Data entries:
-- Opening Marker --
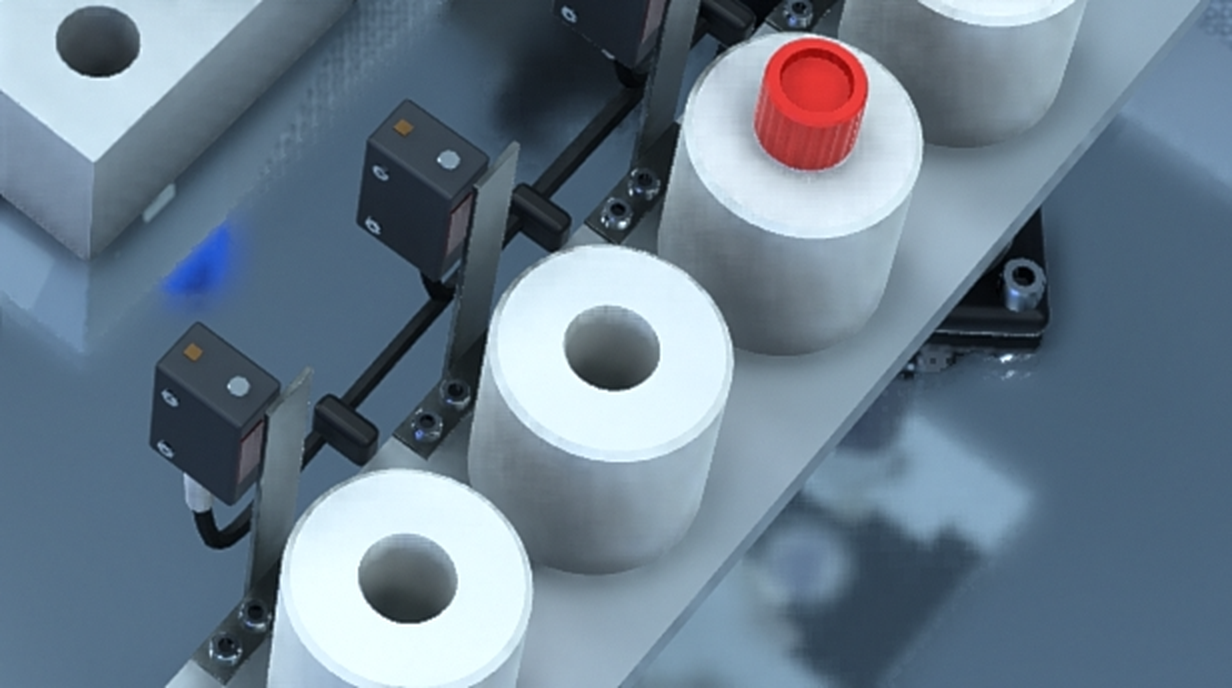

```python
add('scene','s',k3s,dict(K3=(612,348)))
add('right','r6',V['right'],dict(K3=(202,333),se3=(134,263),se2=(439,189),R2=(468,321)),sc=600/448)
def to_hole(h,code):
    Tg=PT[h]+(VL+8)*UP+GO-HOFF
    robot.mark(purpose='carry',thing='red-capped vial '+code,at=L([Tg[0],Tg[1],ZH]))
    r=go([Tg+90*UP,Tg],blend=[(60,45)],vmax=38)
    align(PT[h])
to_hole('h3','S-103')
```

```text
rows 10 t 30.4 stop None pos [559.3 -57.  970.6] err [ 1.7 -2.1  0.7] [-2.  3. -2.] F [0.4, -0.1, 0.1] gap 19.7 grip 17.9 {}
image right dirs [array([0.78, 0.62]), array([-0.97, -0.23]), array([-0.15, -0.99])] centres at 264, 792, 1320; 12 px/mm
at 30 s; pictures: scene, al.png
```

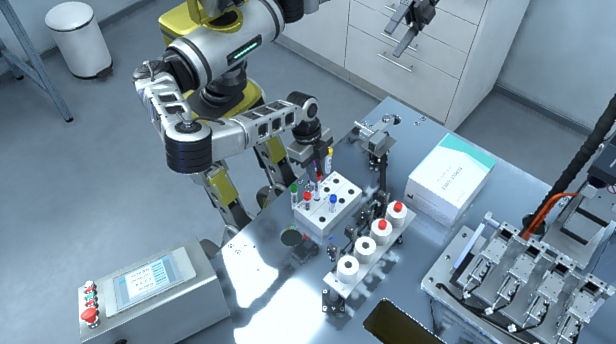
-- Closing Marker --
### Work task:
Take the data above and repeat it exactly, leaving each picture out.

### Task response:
```python
add('scene','s',k3s,dict(K3=(612,348)))
add('right','r6',V['right'],dict(K3=(202,333),se3=(134,263),se2=(439,189),R2=(468,321)),sc=600/448)
def to_hole(h,code):
    Tg=PT[h]+(VL+8)*UP+GO-HOFF
    robot.mark(purpose='carry',thing='red-capped vial '+code,at=L([Tg[0],Tg[1],ZH]))
    r=go([Tg+90*UP,Tg],blend=[(60,45)],vmax=38)
    align(PT[h])
to_hole('h3','S-103')
```

```text
rows 10 t 30.4 stop None pos [559.3 -57.  970.6] err [ 1.7 -2.1  0.7] [-2.  3. -2.] F [0.4, -0.1, 0.1] gap 19.7 grip 17.9 {}
image right dirs [array([0.78, 0.62]), array([-0.97, -0.23]), array([-0.15, -0.99])] centres at 264, 792, 1320; 12 px/mm
at 30 s; pictures: scene, al.png
```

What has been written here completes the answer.